Company News: Cardior Pharmaceuticals Demonstrates Reversal of Heart Failure with Lead Compound CDR132L

— Study by international research team published in Nature Communications

— Preclinical proof-of-concept of CDR132L established

— Inhibition of a regulatory microRNA restores cardiac function

Cardior Pharmaceuticals GmbH, a clinical-stage biotech company focused on the development of noncoding RNA (ncRNA) therapeutics for patients with cardiovascular diseases, today announced a publication in Nature Communications demonstrating that its lead compound CDR132L is able to reverse heart failure in preclinical in vivo studies. The research was conducted by an international team of scientists from Austria, Germany, Hungary, and the U.K.

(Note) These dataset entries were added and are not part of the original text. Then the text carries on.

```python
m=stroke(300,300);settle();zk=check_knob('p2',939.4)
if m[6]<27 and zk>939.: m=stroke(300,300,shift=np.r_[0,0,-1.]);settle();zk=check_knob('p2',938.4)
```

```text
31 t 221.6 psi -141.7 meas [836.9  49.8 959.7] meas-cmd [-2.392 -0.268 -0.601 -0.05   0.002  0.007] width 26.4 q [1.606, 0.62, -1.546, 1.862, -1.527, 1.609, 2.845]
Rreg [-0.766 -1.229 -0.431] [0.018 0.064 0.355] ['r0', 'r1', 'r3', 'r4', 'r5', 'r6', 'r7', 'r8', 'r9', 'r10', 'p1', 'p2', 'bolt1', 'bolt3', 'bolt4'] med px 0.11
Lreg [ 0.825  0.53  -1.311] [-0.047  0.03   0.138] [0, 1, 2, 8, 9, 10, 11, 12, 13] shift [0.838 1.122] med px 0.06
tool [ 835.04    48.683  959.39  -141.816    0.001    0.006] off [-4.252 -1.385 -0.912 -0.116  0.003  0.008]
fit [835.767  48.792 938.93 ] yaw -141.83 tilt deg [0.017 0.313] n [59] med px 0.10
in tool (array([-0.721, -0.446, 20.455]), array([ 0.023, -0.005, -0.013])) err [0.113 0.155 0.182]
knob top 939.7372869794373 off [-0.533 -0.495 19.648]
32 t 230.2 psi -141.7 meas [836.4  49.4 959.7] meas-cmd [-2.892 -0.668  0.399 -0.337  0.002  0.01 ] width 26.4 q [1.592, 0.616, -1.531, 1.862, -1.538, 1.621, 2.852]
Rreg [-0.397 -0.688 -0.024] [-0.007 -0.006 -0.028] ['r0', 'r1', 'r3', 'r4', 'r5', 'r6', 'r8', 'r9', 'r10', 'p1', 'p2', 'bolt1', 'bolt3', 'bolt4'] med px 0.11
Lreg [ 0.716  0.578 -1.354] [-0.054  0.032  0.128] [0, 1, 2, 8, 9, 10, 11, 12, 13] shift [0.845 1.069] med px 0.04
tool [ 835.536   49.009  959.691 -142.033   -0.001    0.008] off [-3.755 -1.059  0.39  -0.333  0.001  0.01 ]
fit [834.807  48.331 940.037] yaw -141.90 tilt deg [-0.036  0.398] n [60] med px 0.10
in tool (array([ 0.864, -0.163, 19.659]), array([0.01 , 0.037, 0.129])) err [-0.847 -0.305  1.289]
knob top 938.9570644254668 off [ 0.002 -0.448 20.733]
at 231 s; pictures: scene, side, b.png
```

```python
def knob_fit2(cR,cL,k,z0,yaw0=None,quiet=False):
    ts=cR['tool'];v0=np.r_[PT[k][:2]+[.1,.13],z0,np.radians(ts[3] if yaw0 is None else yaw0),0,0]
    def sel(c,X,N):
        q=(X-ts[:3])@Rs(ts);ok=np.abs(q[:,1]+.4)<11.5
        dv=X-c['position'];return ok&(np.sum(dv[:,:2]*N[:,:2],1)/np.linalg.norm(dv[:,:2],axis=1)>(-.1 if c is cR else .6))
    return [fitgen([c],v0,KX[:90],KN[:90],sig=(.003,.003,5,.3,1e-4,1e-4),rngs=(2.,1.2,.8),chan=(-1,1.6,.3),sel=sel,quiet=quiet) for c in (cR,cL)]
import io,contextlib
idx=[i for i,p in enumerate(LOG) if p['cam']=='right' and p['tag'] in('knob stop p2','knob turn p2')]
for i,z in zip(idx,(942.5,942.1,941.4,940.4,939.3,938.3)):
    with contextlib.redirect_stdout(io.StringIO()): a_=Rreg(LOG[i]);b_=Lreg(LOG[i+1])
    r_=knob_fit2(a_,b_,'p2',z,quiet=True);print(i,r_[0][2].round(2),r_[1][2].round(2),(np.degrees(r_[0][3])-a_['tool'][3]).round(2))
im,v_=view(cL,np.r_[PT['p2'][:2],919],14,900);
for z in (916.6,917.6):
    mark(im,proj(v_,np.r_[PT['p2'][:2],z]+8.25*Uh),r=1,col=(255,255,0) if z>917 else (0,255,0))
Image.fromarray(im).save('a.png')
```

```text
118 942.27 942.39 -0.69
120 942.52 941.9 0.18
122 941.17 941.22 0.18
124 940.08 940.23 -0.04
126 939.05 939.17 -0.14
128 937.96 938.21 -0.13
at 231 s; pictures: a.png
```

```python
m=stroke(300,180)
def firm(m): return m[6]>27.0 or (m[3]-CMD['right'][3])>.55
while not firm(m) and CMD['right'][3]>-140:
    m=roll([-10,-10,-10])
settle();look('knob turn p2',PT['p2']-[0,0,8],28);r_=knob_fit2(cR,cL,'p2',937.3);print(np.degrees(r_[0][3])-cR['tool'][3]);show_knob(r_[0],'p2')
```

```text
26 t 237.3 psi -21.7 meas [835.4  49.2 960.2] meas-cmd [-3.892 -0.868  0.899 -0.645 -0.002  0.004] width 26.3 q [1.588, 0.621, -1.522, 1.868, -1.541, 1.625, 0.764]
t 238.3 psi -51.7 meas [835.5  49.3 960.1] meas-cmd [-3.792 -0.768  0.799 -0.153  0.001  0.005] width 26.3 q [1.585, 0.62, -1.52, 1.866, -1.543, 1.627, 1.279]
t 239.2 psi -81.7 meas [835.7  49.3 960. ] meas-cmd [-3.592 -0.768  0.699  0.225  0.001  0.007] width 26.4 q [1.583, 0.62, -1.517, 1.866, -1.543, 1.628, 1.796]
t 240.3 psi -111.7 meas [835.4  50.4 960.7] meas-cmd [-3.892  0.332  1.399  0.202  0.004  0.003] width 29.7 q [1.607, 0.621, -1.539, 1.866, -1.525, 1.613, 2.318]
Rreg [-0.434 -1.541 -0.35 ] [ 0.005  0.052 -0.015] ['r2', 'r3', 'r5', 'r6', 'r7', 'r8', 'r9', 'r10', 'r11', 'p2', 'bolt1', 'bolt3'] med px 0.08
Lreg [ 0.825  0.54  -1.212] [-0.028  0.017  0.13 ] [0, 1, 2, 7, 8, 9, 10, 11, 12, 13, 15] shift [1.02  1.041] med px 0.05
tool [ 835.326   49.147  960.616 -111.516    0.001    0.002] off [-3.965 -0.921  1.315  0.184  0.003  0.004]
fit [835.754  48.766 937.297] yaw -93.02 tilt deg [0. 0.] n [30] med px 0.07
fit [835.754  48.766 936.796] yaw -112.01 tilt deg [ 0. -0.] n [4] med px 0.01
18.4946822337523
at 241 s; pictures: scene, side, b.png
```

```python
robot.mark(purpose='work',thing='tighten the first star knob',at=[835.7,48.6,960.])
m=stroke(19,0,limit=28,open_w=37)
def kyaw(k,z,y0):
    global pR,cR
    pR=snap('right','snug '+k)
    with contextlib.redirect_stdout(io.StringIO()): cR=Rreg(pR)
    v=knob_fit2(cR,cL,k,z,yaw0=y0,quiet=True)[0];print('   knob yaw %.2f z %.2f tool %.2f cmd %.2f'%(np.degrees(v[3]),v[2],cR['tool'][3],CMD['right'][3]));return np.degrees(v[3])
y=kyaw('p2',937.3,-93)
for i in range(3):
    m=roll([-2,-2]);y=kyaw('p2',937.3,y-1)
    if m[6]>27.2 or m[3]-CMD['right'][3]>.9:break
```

The compound is an antisense oligonucleotide inhibiting the microRNA 132 (miR132), a non-coding microRNA that regulates cardiac hypertrophy and autophagy in cardiomyocytes by targeting well-defined pathways. Expression of miR132 is increased in various pathological cardiac conditions in both animals and humans, and previous animal studies have shown that miR132 is both necessary and sufficient to drive the pathological growth of cardiomyocytes. miR132 is directly addressing the main causes of heart failure and therefore considerably differs from existing, mainly symptomatic therapies.

“miR132 is a regulatory master switch to control cardiac function and a promising therapeutic target in heart failure therapy,” said Dr. Thomas Thum, Professor at Hannover Medical School, CSO of Cardior and corresponding author of the study. “In our publication, we demonstrate in various in vivo models that inhibition of miR132 is effective in reversing severe heart failure. We also show that elevation of miR132 levels in cardiomyocytes has negative effects on their contractile kinetics but can be normalized by antimiR-132 treatment.”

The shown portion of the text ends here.